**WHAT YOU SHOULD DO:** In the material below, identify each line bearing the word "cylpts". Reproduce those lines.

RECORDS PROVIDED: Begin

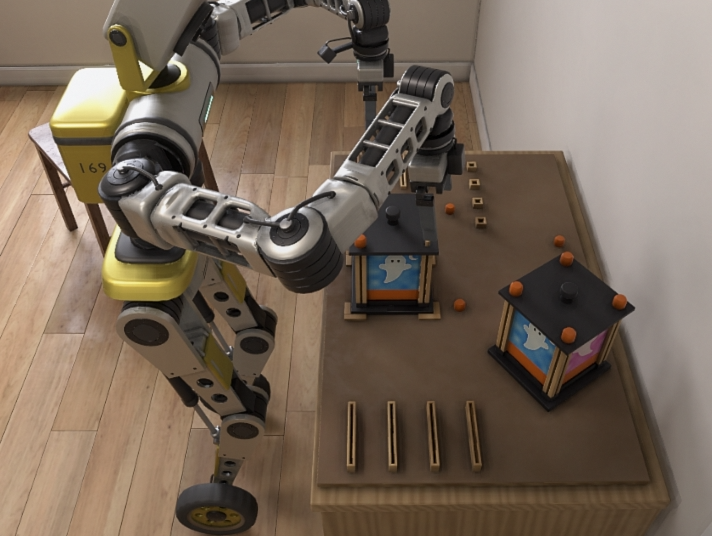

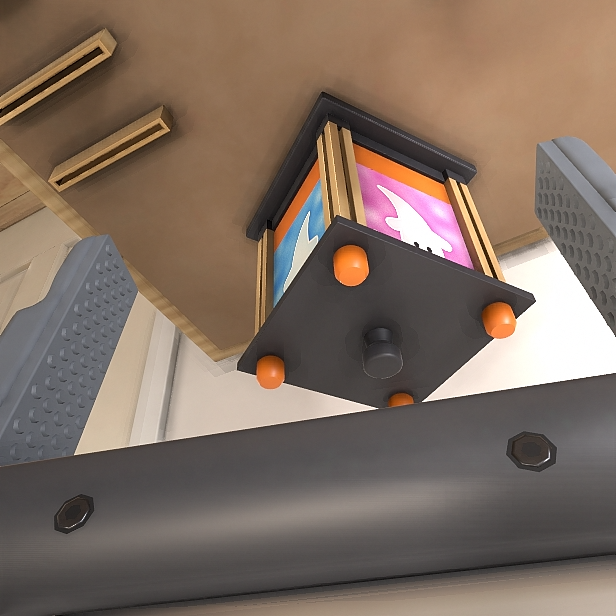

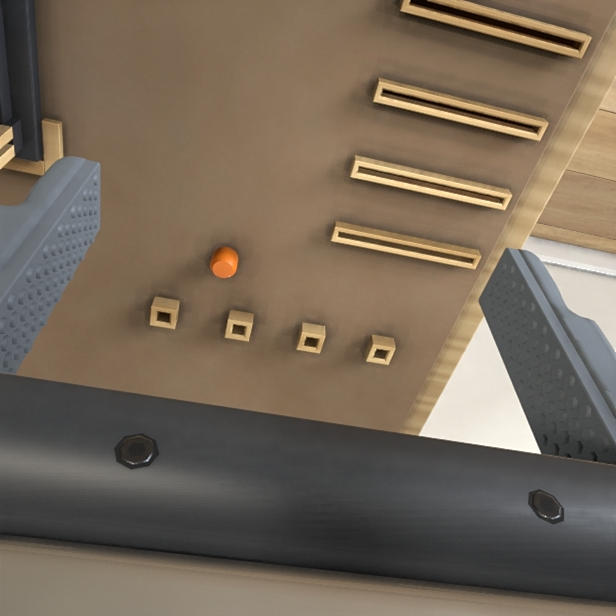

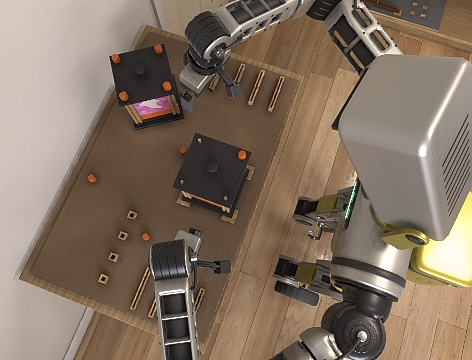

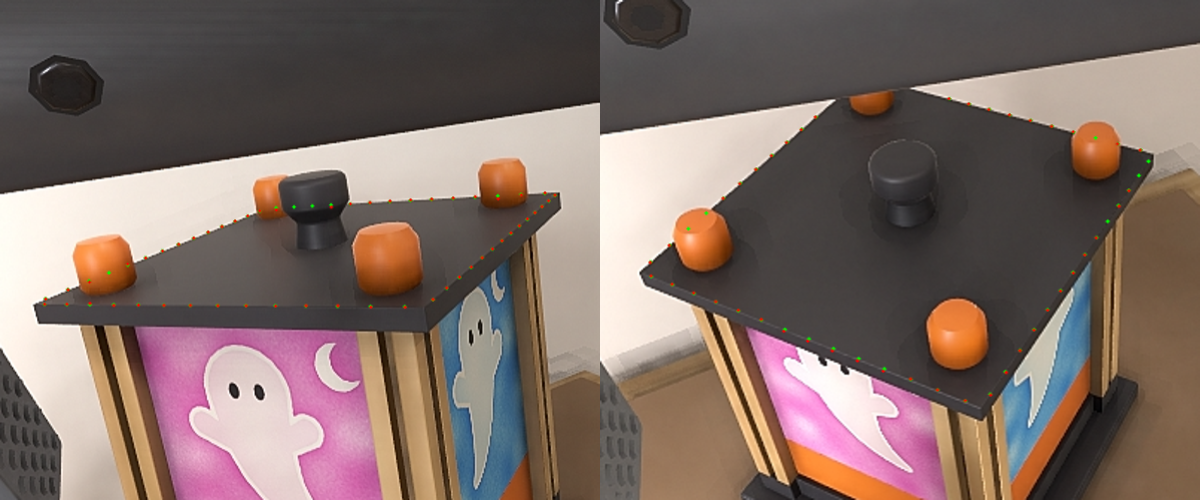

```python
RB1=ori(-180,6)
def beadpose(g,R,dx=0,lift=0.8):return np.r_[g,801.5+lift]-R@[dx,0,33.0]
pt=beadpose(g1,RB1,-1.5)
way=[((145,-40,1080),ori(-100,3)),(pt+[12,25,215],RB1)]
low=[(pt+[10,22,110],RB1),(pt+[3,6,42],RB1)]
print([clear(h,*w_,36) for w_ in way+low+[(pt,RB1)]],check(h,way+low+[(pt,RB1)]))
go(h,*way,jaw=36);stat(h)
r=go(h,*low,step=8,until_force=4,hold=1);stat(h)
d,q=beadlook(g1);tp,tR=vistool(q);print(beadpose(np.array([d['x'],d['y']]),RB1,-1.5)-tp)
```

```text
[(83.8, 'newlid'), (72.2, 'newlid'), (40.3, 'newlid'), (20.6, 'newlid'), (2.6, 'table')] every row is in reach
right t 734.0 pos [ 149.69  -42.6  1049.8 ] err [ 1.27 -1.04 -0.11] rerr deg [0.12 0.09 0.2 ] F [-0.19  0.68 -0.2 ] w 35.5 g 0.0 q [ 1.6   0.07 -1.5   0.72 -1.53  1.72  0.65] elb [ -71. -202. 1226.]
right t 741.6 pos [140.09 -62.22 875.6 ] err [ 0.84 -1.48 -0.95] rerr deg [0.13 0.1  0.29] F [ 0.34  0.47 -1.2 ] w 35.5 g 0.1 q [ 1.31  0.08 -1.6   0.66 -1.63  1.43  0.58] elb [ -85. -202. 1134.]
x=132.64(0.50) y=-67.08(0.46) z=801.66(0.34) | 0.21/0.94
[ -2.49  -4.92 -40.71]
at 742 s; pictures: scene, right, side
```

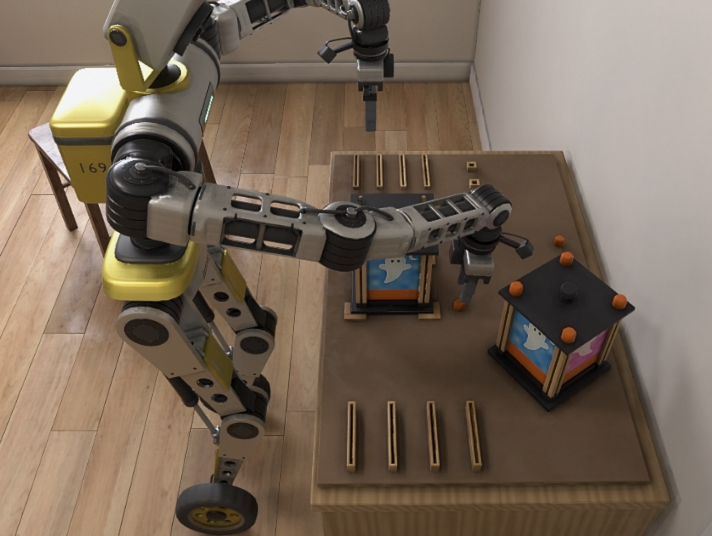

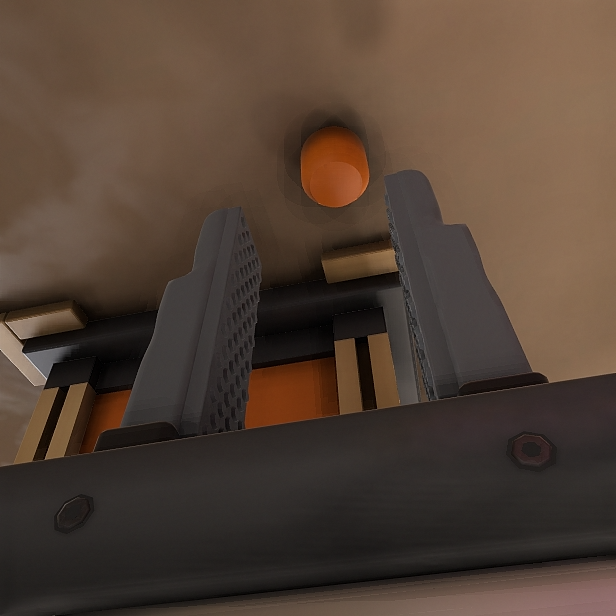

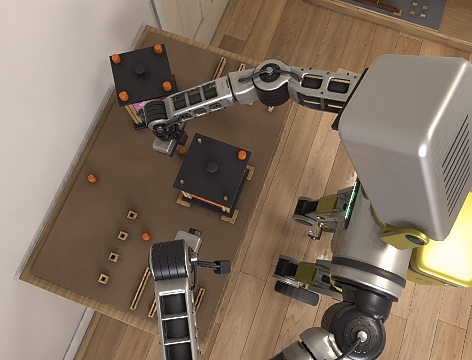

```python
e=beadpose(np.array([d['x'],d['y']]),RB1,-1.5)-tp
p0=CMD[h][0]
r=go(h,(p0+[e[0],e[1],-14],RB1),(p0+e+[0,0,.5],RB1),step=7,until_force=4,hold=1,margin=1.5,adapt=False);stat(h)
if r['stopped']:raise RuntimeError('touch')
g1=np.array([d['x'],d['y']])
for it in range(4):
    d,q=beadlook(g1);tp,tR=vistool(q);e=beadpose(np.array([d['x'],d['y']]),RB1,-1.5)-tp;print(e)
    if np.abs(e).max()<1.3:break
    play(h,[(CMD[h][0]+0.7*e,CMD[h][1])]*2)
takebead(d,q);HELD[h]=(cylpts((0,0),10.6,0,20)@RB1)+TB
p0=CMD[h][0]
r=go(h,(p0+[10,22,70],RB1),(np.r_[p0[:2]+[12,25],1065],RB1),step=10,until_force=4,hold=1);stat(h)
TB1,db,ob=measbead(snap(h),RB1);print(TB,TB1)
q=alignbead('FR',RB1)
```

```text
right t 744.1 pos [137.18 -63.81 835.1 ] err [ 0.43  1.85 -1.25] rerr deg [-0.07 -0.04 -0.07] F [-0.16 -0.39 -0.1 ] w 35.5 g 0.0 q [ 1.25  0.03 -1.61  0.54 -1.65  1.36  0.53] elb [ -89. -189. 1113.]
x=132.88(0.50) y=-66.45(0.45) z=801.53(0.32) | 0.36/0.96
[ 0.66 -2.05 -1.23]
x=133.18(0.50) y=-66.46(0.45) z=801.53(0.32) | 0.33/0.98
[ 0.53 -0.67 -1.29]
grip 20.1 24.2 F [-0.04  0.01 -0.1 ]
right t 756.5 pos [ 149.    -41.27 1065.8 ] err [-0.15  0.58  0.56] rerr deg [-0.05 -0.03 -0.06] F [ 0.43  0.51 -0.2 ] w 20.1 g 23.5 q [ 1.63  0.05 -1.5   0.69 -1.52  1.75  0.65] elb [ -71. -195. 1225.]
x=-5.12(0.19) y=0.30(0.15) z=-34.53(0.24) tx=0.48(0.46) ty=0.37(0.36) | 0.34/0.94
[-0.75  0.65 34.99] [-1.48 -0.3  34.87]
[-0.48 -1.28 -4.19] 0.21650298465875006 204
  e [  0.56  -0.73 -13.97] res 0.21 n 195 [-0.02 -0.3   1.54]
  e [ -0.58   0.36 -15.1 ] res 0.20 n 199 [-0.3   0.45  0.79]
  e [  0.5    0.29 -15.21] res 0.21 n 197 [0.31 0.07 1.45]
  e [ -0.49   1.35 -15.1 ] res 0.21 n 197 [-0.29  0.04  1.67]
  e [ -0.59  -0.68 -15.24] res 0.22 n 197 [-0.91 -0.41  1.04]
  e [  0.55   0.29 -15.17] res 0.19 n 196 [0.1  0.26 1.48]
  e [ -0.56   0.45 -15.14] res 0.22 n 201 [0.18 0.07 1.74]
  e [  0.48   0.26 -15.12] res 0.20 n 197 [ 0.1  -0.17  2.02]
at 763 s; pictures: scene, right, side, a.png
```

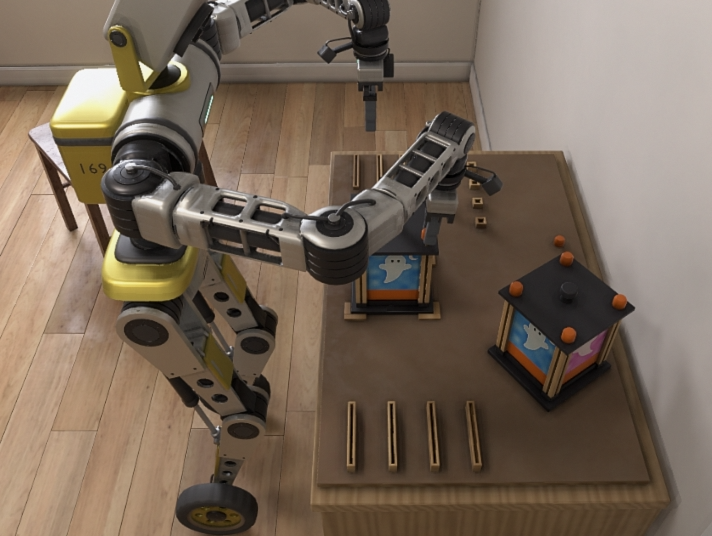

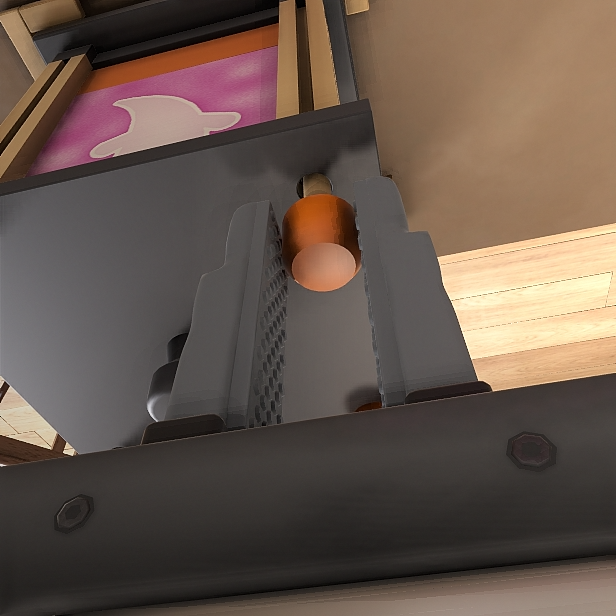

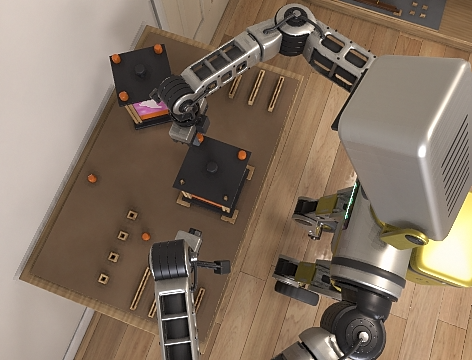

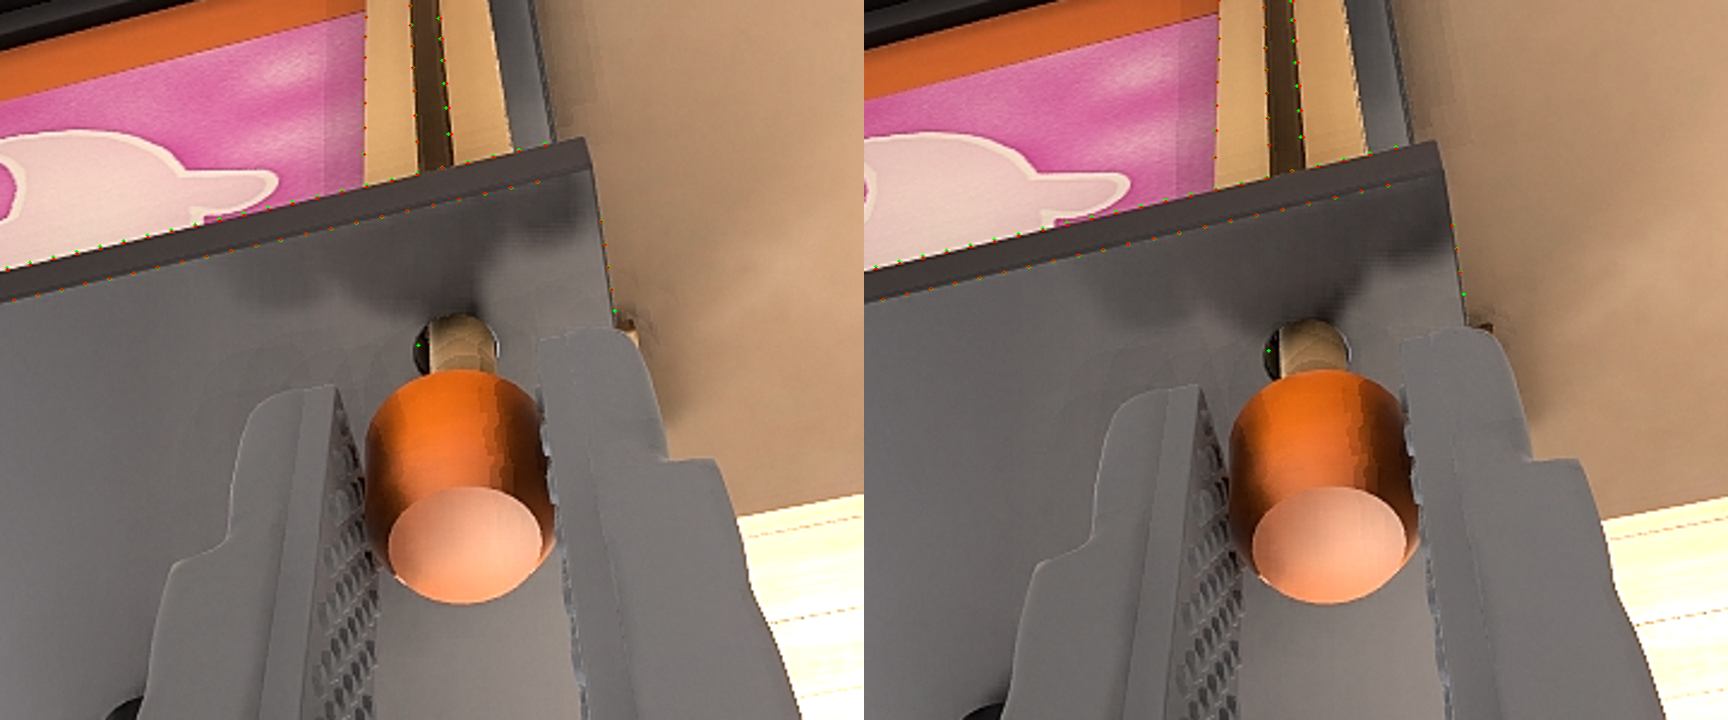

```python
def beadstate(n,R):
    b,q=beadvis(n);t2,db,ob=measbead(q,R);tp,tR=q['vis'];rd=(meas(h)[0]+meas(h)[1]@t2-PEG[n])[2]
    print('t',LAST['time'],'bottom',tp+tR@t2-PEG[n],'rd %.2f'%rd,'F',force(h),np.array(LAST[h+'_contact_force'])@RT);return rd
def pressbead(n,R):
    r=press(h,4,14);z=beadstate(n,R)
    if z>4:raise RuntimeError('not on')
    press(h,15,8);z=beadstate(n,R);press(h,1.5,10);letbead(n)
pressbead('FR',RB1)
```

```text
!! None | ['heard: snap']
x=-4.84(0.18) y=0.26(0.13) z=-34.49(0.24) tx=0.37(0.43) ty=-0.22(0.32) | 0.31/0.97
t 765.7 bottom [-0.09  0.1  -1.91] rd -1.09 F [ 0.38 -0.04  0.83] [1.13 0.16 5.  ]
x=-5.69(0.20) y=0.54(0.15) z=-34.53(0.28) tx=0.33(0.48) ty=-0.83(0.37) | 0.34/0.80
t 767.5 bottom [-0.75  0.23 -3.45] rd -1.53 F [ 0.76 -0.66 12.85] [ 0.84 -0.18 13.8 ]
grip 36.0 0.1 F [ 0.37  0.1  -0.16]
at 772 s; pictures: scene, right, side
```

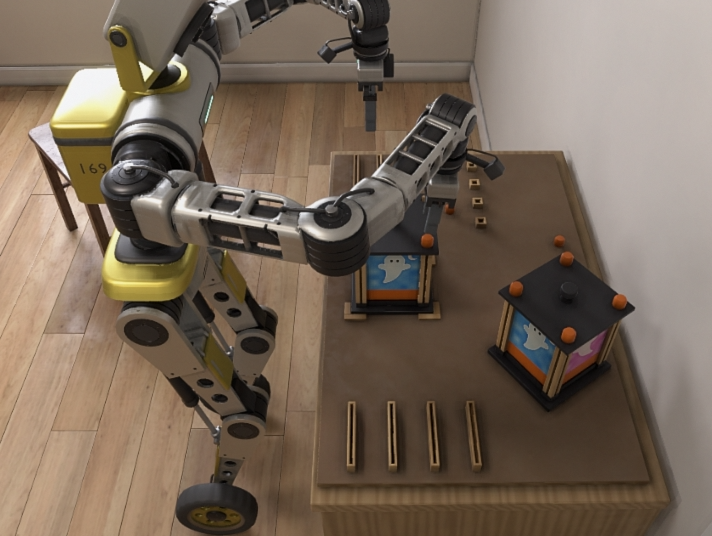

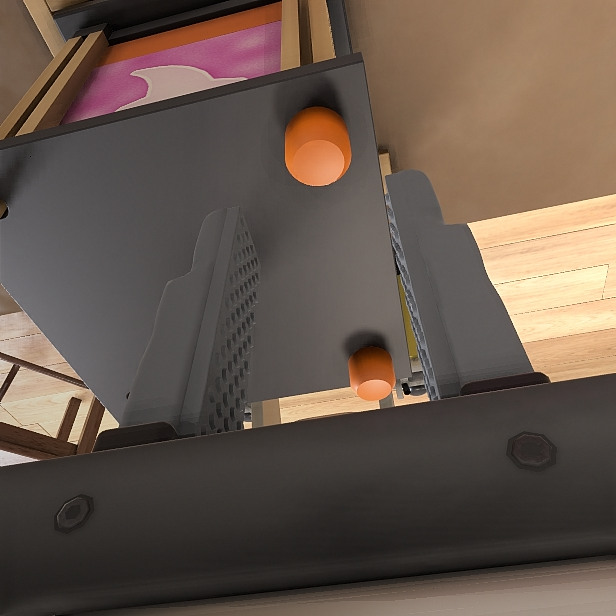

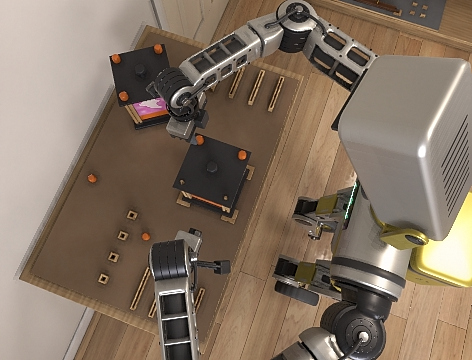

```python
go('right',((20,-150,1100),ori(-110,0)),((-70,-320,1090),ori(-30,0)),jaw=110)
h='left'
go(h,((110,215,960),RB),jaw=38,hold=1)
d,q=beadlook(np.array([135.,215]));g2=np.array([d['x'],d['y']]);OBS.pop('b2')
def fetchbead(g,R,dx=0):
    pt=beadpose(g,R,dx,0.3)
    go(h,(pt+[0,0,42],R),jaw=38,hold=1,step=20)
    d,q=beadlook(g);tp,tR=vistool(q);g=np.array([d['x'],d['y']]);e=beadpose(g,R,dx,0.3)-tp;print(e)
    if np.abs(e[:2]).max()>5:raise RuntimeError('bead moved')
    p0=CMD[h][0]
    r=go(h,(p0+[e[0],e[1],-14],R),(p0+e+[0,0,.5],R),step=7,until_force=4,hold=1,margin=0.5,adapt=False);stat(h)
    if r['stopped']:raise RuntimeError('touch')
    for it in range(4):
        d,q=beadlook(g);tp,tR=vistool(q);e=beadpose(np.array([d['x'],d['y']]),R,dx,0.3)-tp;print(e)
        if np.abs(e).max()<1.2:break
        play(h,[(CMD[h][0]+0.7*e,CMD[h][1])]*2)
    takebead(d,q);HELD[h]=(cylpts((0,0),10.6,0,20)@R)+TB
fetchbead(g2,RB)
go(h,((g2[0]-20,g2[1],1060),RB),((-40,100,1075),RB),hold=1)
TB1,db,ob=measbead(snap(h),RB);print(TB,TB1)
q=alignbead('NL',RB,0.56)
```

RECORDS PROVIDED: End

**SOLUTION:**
takebead(d,q);HELD[h]=(cylpts((0,0),10.6,0,20)@RB1)+TB
    takebead(d,q);HELD[h]=(cylpts((0,0),10.6,0,20)@R)+TB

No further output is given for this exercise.